Lichen simplex chronicus
|Lichen simplex chronicus|
|Micrograph of lichen simplex chronicus. H&E stain.|
|Classification and external resources|
Lichen simplex chronicus (LSC) (also known as "Neurodermatitis") is a skin disorder characterized by chronic itching and scratching. The constant scratching causes thick, leathery, darkened, (lichenified) skin. This condition is associated with many factors, including the scratch-itch cycle, psychological stressors, and atopy. LSC is more common between ages 35 and 50 and is seen approximately twice as often in women compared to men.
Signs and symptoms
People burdened with LSC report pruritus, followed by uncontrollable scratching of the same body region, excessively. Most common sites of LSC are the sides of the neck, the scalp, ankles, vulva, pubis, scrotum, and extensor sides of the forearms. However, due to the stigma associated with chronic scratching, some patients will not admit to chronic rubbing or abrasion. The skin may become thickened and hyperpigmented (lichenified) as a direct result of chronic exoriation. Typically this period of increased scratching is associated with stressors.
This is a skin disorder characterized by a self-perpetuating scratch-itch cycle:
- It may begin with something that rubs, irritates, or scratches the skin, such as clothing.
- This causes the person to rub or scratch the affected area. Constant scratching causes the skin to thicken.
- The thickened skin itches, causing more scratching, causing more thickening.
- Affected area may spread rapidly through the rest of the body.
Many hypothesize LSC has a psychosomatic origin. Those predisposed to itch as a response to emotional tensions may be more susceptible to the itch-scratch cycle. It may also be associated with nervousness, anxiety, depression, and other psychological disorders. Many people with LSC are aware of the scratching they do during the day, but they might not be aware of the scratching they do in their sleep. LSC is also associated with atopy, or atopic dermatitis (eczema).
LSC is typically diagnosed by careful observation and history taking. It is easily recognized (see signs and symptoms, and gallery). Biopsies are not necessary, and cannot be used to distinguish LSC from psoriasis.
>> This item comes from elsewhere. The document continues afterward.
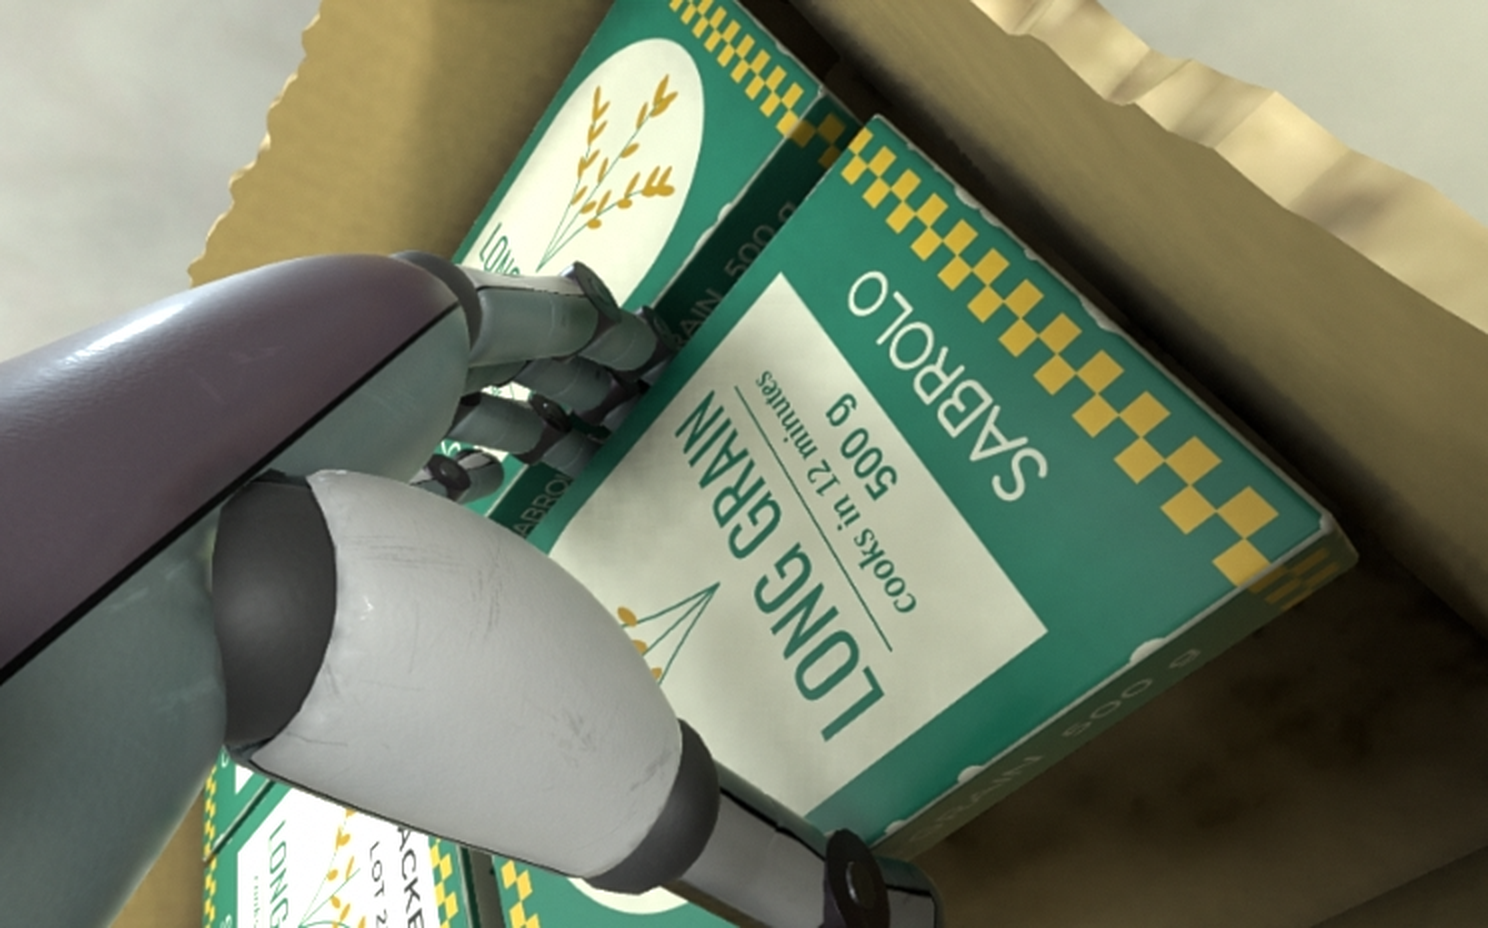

Treatment is aimed at reducing itching and minimizing existing lesions because rubbing and scratching exacerbate LSC. The itching and inflammation may be treated with a lotions or steroid cream (such as triamcinolone or Betamethasone) applied to the affected area of the skin. Nighttime scratching can be reduced with sedatives and antihistamines. SSRIs can effectively reduce the scratching associated with obsessive psychosomatic behaviors.